しかし、村には立派な新居を建てるための梁とする樹木がなく、男ははたと困った。「どうしたら梁を調達できるか?」・・・見ると、眼前に堂々と育った桜の樹がある。男は意を決すると、桜の樹に斧を入れ、一思いに切
り倒すと梁にして新居にしてしまった。
ほどなくして村長の娘が輿入れし、男が幸せな日々を送っていた時、くだんの老人が訪ねてきた。「桜の樹はどうした?」・・・男はくだんの経緯を話し、幸せな結婚ができたことを報告し、老人に感謝の意を述べたが、老
人は首を振りながら、「人に天の数あり」とだけ言うと、また静かに去っていった。
老人が去ってからしばらくして、イナゴの害、日照りの旱魃等の天災が相次いで村を襲い、夜盗まで発生して、村は存亡の危機を迎えた。村長は男の元に来て、また相談した。「どうしようか?」・・・男は残った切り株に目
を遣り、「では臼を作って餅をつき、それを天日で干して保存食をつくりましょう」と進言すると、残りの切り株を地面から引き剥がしてしまった。

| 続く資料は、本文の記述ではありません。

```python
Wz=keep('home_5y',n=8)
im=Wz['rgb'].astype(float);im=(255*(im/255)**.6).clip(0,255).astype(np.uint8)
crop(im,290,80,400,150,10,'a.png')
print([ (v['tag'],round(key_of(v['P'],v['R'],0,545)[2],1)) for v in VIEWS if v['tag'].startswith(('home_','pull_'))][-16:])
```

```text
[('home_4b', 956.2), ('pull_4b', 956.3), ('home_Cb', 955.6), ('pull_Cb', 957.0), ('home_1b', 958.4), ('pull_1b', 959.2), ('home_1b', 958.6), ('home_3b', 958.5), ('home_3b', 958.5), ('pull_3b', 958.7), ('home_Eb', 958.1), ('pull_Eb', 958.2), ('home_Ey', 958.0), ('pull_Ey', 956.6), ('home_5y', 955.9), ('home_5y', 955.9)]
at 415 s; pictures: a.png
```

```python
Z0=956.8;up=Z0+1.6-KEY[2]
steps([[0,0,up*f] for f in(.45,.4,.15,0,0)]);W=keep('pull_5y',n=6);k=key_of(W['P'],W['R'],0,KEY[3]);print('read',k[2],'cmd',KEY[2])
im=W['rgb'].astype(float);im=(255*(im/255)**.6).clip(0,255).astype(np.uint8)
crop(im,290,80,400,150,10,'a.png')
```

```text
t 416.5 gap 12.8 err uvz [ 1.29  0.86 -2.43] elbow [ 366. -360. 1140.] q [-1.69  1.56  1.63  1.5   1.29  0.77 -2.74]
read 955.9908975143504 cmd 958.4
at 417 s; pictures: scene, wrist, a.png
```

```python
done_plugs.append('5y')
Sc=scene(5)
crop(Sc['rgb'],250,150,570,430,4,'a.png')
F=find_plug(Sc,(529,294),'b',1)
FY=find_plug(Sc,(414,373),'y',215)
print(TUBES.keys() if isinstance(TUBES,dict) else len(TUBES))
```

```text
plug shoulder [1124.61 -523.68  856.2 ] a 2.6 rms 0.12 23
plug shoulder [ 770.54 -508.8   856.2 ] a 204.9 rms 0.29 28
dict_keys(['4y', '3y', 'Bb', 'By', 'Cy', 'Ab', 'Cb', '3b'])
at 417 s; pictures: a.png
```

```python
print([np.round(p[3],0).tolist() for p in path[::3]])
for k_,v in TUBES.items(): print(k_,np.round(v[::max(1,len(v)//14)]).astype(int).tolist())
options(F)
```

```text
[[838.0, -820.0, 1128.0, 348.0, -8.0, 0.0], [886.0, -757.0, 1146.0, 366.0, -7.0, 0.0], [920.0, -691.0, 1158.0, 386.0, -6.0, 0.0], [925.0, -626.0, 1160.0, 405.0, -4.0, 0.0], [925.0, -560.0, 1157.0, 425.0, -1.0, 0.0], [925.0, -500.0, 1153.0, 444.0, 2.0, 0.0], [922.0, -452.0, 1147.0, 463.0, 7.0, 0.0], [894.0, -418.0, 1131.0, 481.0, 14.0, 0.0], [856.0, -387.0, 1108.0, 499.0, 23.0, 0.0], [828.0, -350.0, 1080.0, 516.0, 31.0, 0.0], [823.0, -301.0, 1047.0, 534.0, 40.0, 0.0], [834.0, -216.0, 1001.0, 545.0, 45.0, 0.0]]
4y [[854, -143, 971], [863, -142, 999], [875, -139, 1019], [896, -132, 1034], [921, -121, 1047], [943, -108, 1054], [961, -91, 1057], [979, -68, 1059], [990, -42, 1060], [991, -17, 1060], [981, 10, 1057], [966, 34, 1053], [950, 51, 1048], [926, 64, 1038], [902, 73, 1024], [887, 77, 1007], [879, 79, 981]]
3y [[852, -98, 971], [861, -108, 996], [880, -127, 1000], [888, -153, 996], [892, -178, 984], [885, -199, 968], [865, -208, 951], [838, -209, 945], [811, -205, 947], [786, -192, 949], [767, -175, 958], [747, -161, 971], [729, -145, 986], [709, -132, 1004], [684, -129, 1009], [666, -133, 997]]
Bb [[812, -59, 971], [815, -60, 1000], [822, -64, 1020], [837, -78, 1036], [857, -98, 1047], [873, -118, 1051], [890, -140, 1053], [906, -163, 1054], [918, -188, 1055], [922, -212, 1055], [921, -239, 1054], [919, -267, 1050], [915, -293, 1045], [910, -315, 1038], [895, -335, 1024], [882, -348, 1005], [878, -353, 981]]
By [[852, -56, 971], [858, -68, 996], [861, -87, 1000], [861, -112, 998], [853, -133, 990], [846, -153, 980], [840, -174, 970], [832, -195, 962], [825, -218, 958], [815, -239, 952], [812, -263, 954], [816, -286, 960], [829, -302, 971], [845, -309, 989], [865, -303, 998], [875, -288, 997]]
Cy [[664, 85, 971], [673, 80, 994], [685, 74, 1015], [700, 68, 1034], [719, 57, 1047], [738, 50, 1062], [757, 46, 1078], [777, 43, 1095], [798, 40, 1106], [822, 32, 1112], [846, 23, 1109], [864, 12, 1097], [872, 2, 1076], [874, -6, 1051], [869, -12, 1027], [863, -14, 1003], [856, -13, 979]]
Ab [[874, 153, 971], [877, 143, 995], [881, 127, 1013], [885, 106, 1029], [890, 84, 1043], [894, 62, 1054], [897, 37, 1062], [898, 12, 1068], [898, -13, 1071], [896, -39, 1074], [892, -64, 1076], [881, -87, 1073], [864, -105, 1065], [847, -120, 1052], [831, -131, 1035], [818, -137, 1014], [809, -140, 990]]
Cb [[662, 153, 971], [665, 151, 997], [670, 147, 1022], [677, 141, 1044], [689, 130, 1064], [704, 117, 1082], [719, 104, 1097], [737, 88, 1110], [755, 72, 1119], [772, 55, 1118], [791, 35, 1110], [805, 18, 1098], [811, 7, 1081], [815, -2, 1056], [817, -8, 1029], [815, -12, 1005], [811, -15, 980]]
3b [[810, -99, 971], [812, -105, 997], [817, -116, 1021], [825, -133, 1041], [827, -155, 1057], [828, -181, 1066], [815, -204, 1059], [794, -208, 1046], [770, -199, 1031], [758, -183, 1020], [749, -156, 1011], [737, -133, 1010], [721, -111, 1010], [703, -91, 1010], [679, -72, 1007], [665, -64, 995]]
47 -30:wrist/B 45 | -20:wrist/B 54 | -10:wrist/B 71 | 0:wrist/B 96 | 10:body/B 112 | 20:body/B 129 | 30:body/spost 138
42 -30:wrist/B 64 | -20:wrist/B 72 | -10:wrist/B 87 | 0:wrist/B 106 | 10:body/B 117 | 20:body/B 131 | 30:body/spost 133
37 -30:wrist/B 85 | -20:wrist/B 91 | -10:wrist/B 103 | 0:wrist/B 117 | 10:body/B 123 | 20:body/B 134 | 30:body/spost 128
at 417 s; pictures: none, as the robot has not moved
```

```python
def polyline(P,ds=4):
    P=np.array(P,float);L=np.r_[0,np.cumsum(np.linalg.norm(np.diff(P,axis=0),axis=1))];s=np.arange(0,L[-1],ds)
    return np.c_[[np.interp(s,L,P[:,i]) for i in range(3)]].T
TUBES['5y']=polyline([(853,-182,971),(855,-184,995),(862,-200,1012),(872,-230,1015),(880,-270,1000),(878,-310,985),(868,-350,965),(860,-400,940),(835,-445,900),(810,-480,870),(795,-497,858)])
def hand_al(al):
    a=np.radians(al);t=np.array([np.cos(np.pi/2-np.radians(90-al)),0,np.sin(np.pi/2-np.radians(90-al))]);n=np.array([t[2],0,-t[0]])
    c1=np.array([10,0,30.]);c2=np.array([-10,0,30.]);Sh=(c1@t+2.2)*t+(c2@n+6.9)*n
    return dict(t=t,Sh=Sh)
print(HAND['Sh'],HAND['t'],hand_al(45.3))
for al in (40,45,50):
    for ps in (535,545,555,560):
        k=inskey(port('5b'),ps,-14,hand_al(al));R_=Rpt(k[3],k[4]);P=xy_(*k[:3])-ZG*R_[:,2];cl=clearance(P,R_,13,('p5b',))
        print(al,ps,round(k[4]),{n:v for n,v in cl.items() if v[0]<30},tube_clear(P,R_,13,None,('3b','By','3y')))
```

村人が最後に希望を託して餅をついている最中、今度は中央から官吏が来た。「税収として、この餅は中央が徴収する」。そう言うと、官吏たちは村のなけなしの餅をすべて持ち出した。あくる年も、またあくる年も村か
ら天災が去ることはなく、娘と離縁した男はまた放浪の旅に出ることになったという。